Kiew - Die wegen Amtsmissbrauchs inhaftierte ukrainische Ex-Regierungschefin Julia Timoschenko soll Einnahmen in Millionenhöhe nicht versteuert haben. Doch die Oppositionsführerin wehrt sich.

Die heutige Oppositionsführerin habe in den 1990er Jahren auf 165 Millionen US-Dollar (heute gut 120 Millionen Euro) keine Abgaben gezahlt, teilte die Steuerbehörde in Kiew am Freitag mit. Timoschenko leitete damals ein Energieunternehmen. Die Partei der 50-Jährigen wies den Vorwurf zurück.

Die Anschuldigungen kämen einer “Hexenjagd“ gleich, sagte Timoschenkos Anwalt Sergej Wlassenko. Die Staatsanwaltschaft hatte die Ex-Regierungschefin, die eine siebenjährige Haftstrafe absitzt, am Vortag in der Zelle aufgesucht und offiziell über die Vorwürfe unterrichtet. Wlassenko nannte das Vorgehen der Justiz-Vertreter “ungeheuerlich“. Timoschenko habe gesundheitliche Probleme. Der Anwalt beantragte eine Untersuchung durch einen Amtsarzt.
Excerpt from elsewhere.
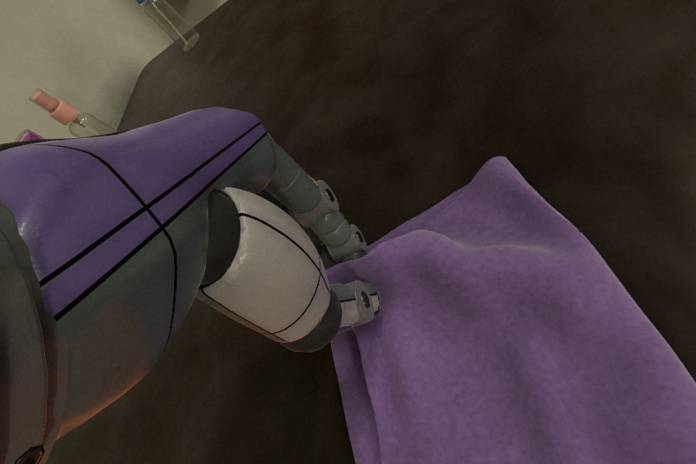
Timoschenko, die Anführerin der prowestlichen Orangenen Revolution von 2004, wirft Präsident Viktor Janukowitsch vor, die Opposition mit Prozessen politisch kaltstellen zu wollen. Die Verfahren belasten auch das Verhältnis zwischen der früheren Sowjetrepublik, der Europäischen Union und den USA. Medien zufolge sollen Janukowitsch und Bundespräsident Christian Wulff an diesem Dienstag am Rande einer Feier im polnischen Breslau (Wroclaw) Gespräche führen.